Владельческие крестьяне были кем угодно, но не рабами, и их «крепость земле» вовсе не означала одновременной «крепости владельцу».

Да, помещики и хозяева вотчин де-факто постоянно нарушали их права – продавали без земли, меняли на холопов, разбивали семьи. Историки справедливо отмечают, что таких случаев становилось все больше к концу XVII столетия. Но помещик, разлучавший супругов, чтобы повернее добраться до понравившейся ему молодки, и вотчинник, менявший крестьянина на холопа, очень хорошо знали, что они теперь – преступники. И что если они не поберегутся, их действия будут иметь для них же самих весьма плачевные последствия.

Зверюга Салтычиха была, кстати, приговорена к смертной казни.

Салтыкова Дарья Николаевна, правда, окончила жизнь не на плахе, а в тюрьме – смертная казнь вполне в духе сегодняшних гуманных времен была заменена пожизненным заключением. В тюрьме она провела 33 года. Умудрилась даже нажить ребенка от тюремщика.

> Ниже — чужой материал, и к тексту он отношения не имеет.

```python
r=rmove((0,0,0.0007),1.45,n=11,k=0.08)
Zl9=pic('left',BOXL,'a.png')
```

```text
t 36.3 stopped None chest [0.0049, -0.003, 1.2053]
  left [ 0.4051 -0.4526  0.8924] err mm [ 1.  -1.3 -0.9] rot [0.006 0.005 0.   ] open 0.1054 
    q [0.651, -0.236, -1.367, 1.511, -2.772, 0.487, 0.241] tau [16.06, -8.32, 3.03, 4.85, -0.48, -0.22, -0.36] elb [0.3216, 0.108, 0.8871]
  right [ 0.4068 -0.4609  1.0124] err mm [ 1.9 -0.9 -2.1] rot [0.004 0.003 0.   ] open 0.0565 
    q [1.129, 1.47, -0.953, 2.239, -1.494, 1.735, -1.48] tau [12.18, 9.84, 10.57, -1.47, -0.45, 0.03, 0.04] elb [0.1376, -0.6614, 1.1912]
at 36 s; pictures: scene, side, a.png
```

Правительство за такие антикрестьянские преступления и ссылало, и секло кнутом, и уж во всяком случае, отнимало земли. А с их исчезновением у помещика пропадали и средства к существованию, и общественное положение. Закон владельческого – крепостного крестьянина в определенной степени ЗАЩИЩАЛ.

Но по большей части защищать никого и не приходилось.

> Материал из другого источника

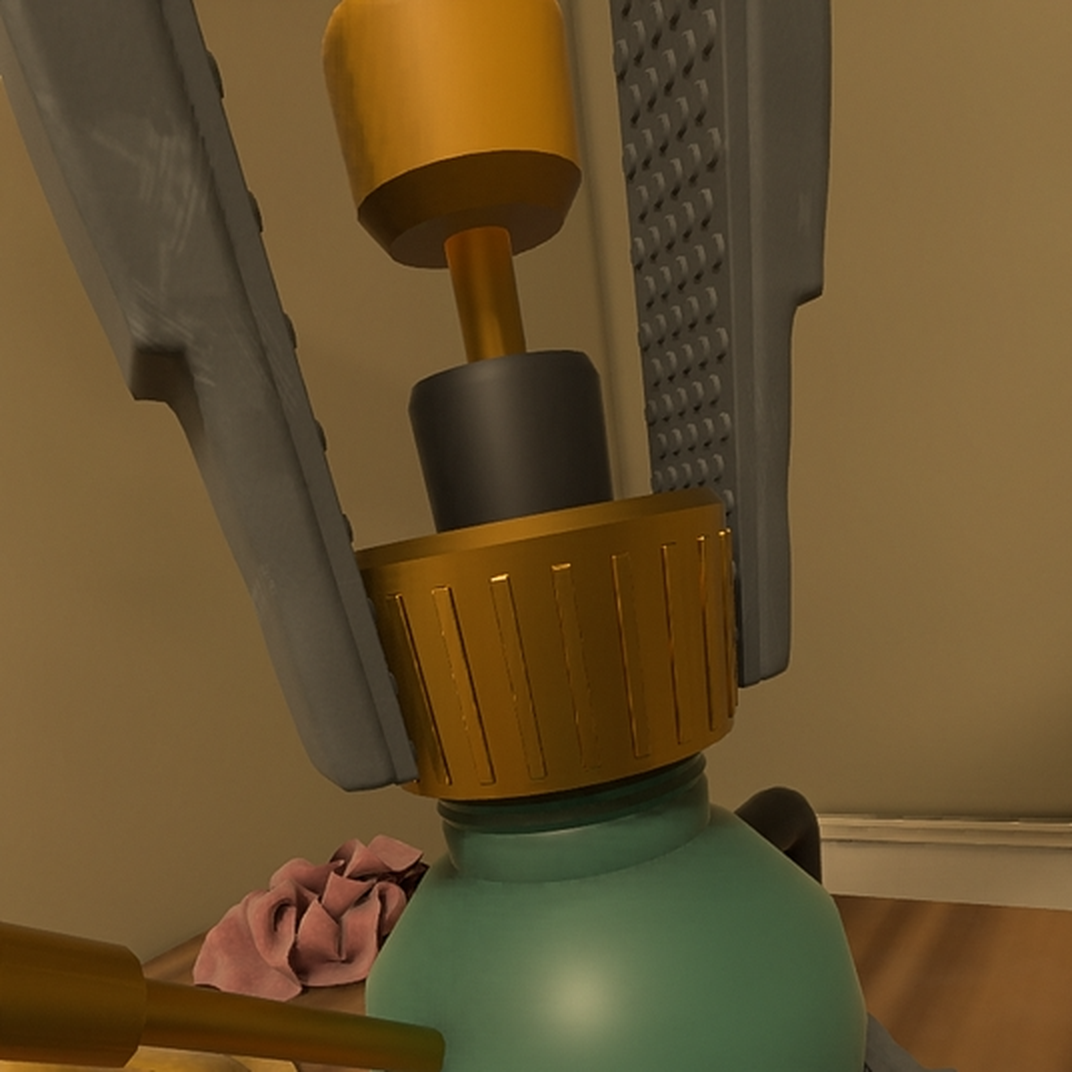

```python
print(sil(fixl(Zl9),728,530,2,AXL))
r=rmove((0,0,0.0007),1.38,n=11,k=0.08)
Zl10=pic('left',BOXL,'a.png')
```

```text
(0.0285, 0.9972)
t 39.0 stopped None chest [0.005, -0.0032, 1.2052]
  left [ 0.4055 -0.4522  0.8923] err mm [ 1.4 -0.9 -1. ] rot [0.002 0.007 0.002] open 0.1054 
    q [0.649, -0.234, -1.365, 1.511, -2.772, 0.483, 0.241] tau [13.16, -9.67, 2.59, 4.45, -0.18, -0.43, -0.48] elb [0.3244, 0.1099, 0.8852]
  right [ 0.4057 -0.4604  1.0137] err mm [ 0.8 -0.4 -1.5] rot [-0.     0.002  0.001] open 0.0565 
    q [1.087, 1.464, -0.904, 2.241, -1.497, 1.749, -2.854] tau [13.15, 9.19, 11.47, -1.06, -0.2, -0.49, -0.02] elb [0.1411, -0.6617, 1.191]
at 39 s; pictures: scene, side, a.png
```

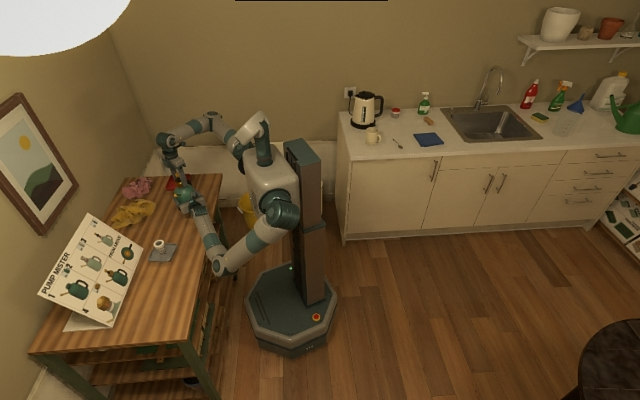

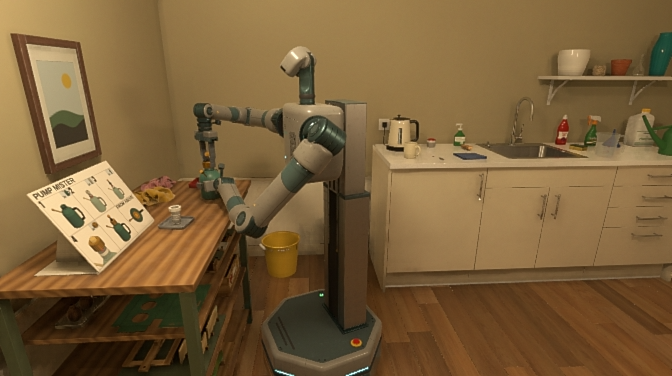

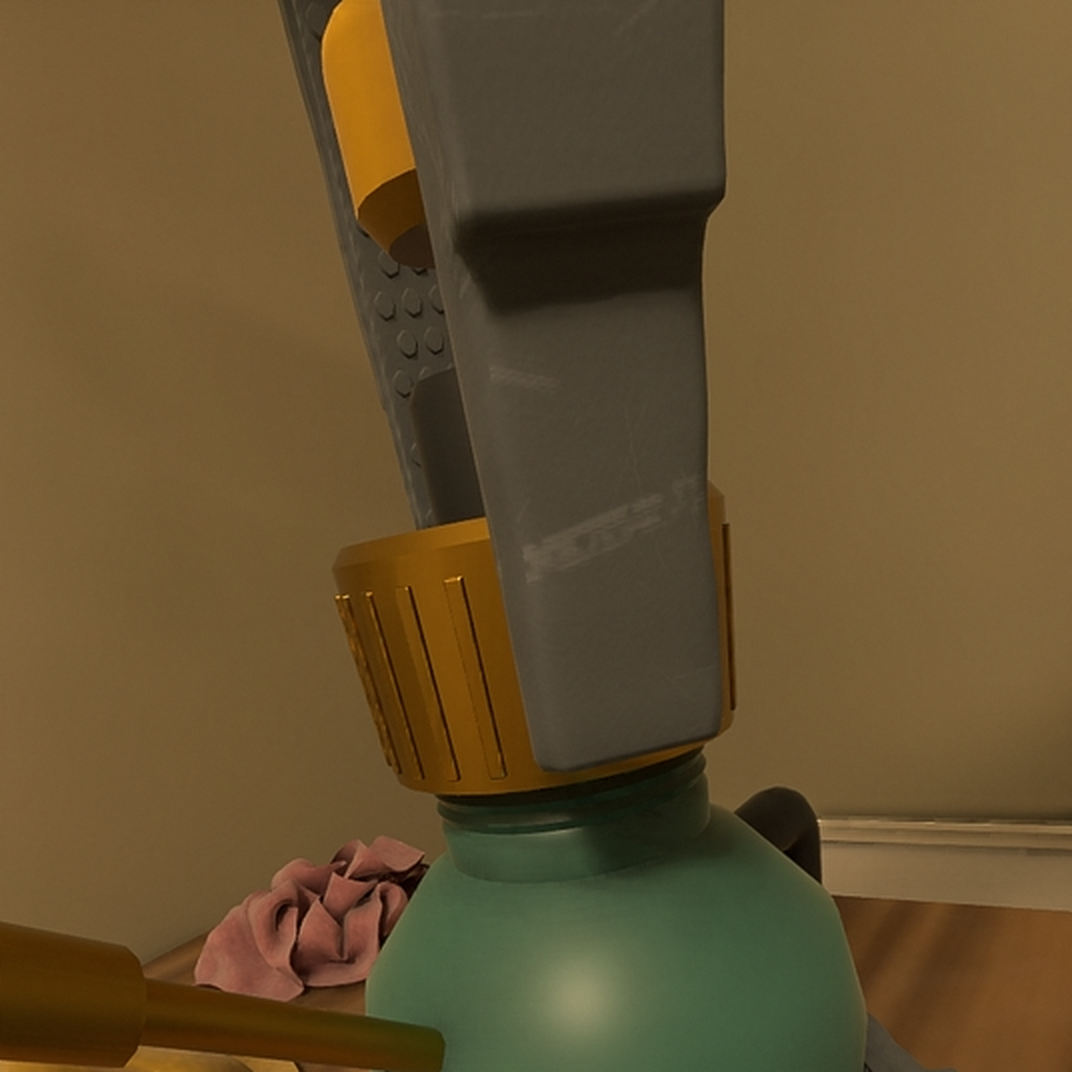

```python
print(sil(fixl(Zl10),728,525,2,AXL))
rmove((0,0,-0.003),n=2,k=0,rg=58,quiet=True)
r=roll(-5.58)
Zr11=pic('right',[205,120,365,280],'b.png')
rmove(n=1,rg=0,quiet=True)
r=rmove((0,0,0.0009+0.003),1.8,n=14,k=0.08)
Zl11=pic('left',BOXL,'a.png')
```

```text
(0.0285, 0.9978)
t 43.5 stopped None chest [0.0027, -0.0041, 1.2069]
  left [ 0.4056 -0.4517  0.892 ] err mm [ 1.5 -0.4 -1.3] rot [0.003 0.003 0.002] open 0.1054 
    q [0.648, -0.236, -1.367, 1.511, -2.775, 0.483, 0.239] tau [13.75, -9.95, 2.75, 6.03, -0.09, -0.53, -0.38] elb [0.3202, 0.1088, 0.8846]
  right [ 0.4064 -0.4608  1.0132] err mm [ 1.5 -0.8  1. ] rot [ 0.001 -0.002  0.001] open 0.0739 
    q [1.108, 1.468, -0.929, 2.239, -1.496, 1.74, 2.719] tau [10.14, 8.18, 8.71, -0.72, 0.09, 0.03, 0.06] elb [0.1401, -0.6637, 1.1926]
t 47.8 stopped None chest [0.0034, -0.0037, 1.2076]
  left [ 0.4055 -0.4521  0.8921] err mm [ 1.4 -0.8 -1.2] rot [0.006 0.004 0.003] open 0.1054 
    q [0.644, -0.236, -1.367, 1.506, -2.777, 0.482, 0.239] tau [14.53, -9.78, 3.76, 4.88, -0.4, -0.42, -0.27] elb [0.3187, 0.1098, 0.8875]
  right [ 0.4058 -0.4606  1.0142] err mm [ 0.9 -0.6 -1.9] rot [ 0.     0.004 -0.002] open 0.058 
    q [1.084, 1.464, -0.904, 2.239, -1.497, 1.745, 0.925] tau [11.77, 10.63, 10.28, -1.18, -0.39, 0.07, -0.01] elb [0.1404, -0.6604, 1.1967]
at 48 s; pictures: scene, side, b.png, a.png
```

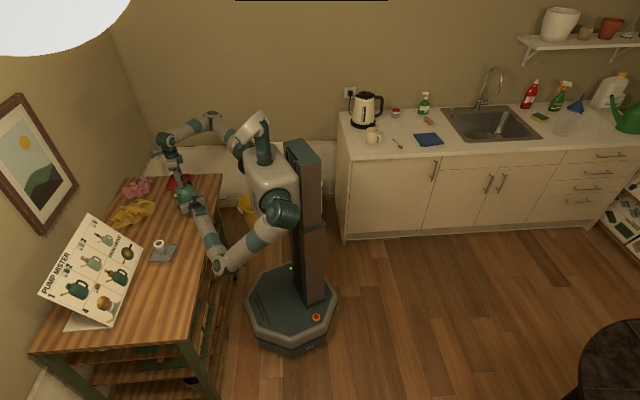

Наши представления о крепостном праве весьма далеки от действительности.

Уже сейчас некоторыми исследователями высказывается мнение, что крепостное хозяйство было скорее крестьянско-помещичьим кондоминиумом, что крестьяне и помещики, встречаясь в одной церкви, не могли всерьез быть нетерпимыми антагонистами, по крайней мере такими, какими их представляла марксистская историческая наука.

Каждый делает свое дело, у каждого своя ответственность и свои обязанности перед страной. И все это понимают.

Логика первоначально была такая: крестьяне у помещика – как бы «временно» не во владении, а в управлении, чтобы опять же государю было легче армию содержать. И землю («двор») государь своему служилому человеку тоже «временно» дает, пока тот служит. Если сыновья пошли служить, оставит «поместье» за ним и дале.

Нет сыновей, так выделит вдове с дочерьми десятую долю мужева имения на прокорм, остальную землю вместе с крестьянами отберет в казну. Притом испокон веков было так: чем больше у дворянина земли, тем больше он и вооруженных ратников должен на войну отправить. Больше доходов – больше расходов.

Справедливость.

И сам помещик непременно должен воевать, а в мирное время – служить. И сыновья также. Особо строго при Петре стало: коли донесут, что уклоняется дворянин от государевой службы али сына скрывает, не хочет отроком на учебу в столицу отправлять, – все, конец ему.

«Уклониста» – в кандалы, имущество – пополам: в казну и доносчику.

Получалось, что жизнь у дворян сытая, да опасная. А свободы – не сильно больше, чем у крестьянина на земле.

Потому, когда 18 февраля 1762 года был объявлен Манифест о вольности дворянства, крестьяне этого не поняли. Точнее, сочли странным то, что теперь дворяне превращаются в узаконенных бездельников, не обязанных служить. Им, значицца, воля вышла, а нам что? Впрочем, обида пришла позже, а поначалу были ожидания – вполне логичные. «Многие крестьяне посчитали, что с этого момента крепостное право стало незаконным, и стали ждать следующего указа – о вольности крестьянства, – отмечает исследователь Александр Горянин. – Ждать им пришлось 99 лет и один день».

Хотя, конечно, не у всех хватило передаваемого из поколения в поколение терпения. Через десять с небольшим лет огромные территории – Оренбуржье, Урал, Западную Сибирь, Среднее и Нижнее Поволжье – охватило восстание Пугачева.

Крестьяне не простили нарушения неписаного общественного договора. Такие странные «рабы». Из такой странной страны.